In the closet, too, went a very old and much-mended red frock which was always nearly hidden by long-sleeved and high-necked aprons. There were four of these, and two more new ones without sleeves. Polly was so small that there had been plenty of room in the big bag for all these things and for the little store of underclothes which went into the third drawer. The aprons had the second drawer to themselves, and in the top drawer there were Polly’s small handkerchiefs and one pair of little white cotton gloves, freshly washed.

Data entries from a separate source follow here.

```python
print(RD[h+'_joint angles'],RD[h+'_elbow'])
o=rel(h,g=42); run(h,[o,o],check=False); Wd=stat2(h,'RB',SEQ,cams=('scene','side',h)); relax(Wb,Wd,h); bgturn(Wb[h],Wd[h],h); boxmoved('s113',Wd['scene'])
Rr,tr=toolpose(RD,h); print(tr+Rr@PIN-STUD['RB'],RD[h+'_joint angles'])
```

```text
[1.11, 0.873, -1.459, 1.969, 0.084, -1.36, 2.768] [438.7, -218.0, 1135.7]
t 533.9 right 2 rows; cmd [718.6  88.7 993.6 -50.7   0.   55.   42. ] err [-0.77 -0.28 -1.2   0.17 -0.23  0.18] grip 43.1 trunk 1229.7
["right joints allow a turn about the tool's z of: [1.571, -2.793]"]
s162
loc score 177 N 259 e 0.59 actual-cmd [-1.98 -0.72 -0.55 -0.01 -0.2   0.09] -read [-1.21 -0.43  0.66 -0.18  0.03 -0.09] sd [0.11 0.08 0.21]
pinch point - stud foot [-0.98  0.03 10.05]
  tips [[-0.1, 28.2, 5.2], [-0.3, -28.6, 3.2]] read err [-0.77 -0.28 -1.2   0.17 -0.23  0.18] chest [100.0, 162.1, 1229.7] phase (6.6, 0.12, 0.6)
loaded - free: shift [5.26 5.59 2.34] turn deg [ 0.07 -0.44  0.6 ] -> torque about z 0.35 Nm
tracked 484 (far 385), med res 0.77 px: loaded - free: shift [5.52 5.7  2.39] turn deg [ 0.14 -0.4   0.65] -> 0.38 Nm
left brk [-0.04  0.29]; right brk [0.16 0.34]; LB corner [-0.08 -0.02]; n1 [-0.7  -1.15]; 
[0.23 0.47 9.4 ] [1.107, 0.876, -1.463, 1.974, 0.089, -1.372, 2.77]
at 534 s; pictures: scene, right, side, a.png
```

Polly took the bag back to the closet after removing the very last thing, her work basket, which she put on the bureau, beside the fat pincushion. Looking at this cushion reminded her of hidden treasures, and diving into her petticoat pocket she brought forth Aunty Peebles’s gift, and then the knife; these Polly placed on a table, which stood near one of the two windows. Then, after looking about the room for a moment with an air of much satisfaction, Polly slipped off her little shoes, and folding her shawl about her shoulders after the manner of Mrs. Ramsdell when ready for a nap, she turned back the white quilt, and climbing sedately up on the bed, laid her head on the pillow and clasped her little hands.

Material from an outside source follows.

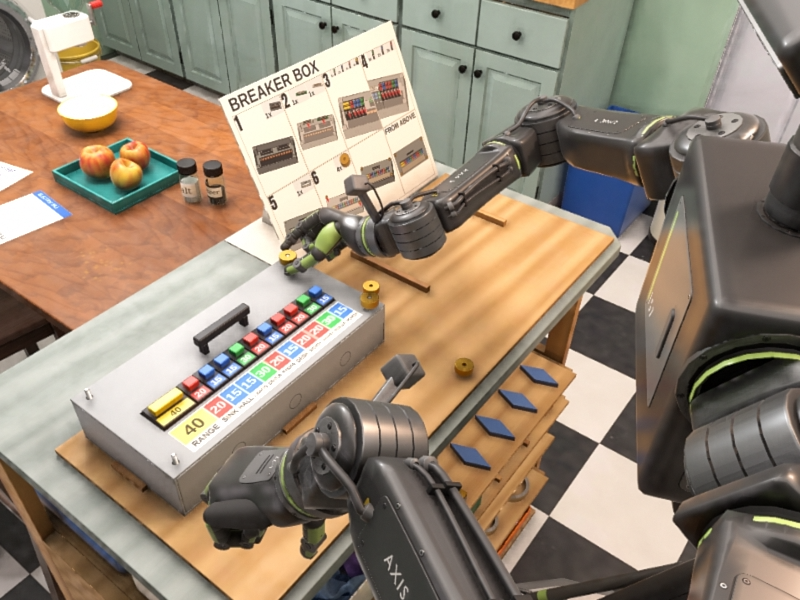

“I don’t feel sleepy,” said Polly, “but that doesn’t make any difference. I’ve got plenty of things to think of. Perhaps Eleanor didn’t always go to sleep. There are all those leaks in Manser farm—they’ll get mended if I’m adopted. And this is a beautiful place, and I’m not going to be lonesome, a great girl like me, if ’tis pretty still here. I wonder what Miss Arctura Green is doing: and those kitties, I wonder where they are.”
An hour or so later Miss Hetty held a consultation with Arctura in the kitchen.

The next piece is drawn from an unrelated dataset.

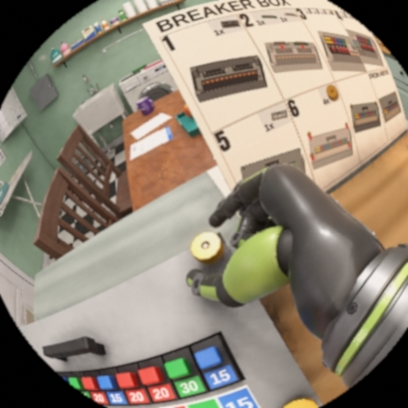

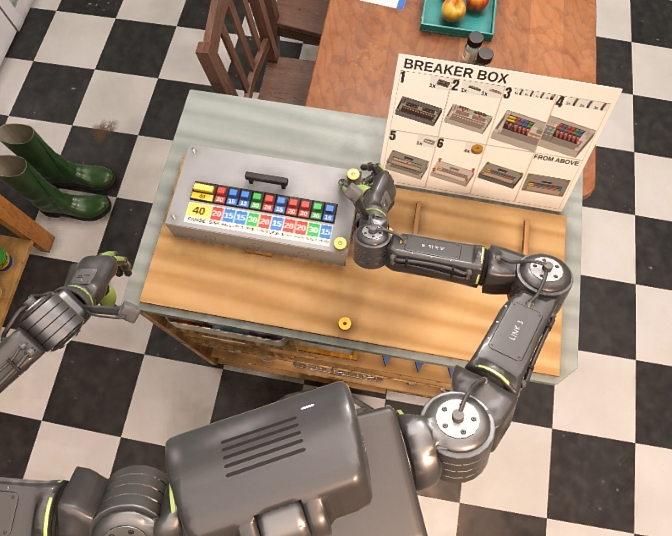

“I came down the back way so I should not wake that child,” said Miss Pomeroy. “She hasn’t stirred since she lay down, I verily believe. Do you think it’s natural for a little girl of her age to sleep nearly two hours at this time of day?”
“Why, you see we don’t either of us know much about children,” said Arctura, meditatively. “She looks pretty strong, but I notice her appetite’s nothing extra, and probably she’s all excited up and tired out. Seems to me, though, if she don’t stir by the end of another half hour I should kind of make a noise in my room if I was in your place, and wake her up gradual.”
At the end of another half-hour Miss Pomeroy opened and shut a window in her room with vigor, and when she stepped across the hall to Polly’s room, the little girl was putting on her shoes.
“Well, well,” said Miss Pomeroy, “you’ve had a nice, long nap. You shall take one every day, my dear, if you like; I’ve no doubt it will do you good.”
“Yes’m,” said Polly meekly, with a faint little smile.
“I don’t know as I shall let you sleep quite so long, always,” said Miss Hetty, briskly, “for fear you won’t rest so well at night: but we’ll see.”
“Yes’m,” said Polly again; and Miss Pomeroy never suspected that those two hours on the bed had seemed like weeks to her little guest.